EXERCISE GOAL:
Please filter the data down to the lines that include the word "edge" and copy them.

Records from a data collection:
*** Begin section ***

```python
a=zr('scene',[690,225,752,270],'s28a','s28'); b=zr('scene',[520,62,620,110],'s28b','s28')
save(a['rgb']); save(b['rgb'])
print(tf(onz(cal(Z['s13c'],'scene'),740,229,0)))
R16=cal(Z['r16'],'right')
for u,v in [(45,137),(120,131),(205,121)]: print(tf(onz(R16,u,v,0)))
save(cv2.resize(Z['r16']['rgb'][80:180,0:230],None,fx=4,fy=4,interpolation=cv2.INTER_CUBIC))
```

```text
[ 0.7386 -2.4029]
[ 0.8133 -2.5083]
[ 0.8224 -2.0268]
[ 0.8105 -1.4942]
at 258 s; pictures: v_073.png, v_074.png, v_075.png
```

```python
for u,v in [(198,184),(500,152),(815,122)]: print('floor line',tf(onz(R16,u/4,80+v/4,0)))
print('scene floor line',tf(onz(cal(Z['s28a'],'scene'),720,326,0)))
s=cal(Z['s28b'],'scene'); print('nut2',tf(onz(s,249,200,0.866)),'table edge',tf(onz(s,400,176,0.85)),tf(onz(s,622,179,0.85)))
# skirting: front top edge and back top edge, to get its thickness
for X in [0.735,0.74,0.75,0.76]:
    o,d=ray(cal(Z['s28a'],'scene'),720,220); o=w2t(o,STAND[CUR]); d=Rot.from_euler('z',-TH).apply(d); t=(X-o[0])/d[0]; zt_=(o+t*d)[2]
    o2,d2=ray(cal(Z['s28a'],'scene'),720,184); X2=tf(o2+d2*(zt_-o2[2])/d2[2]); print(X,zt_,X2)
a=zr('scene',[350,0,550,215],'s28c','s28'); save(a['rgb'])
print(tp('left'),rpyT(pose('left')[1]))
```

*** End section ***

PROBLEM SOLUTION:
s=cal(Z['s28b'],'scene'); print('nut2',tf(onz(s,249,200,0.866)),'table edge',tf(onz(s,400,176,0.85)),tf(onz(s,622,179,0.85)))
# skirting: front top edge and back top edge, to get its thickness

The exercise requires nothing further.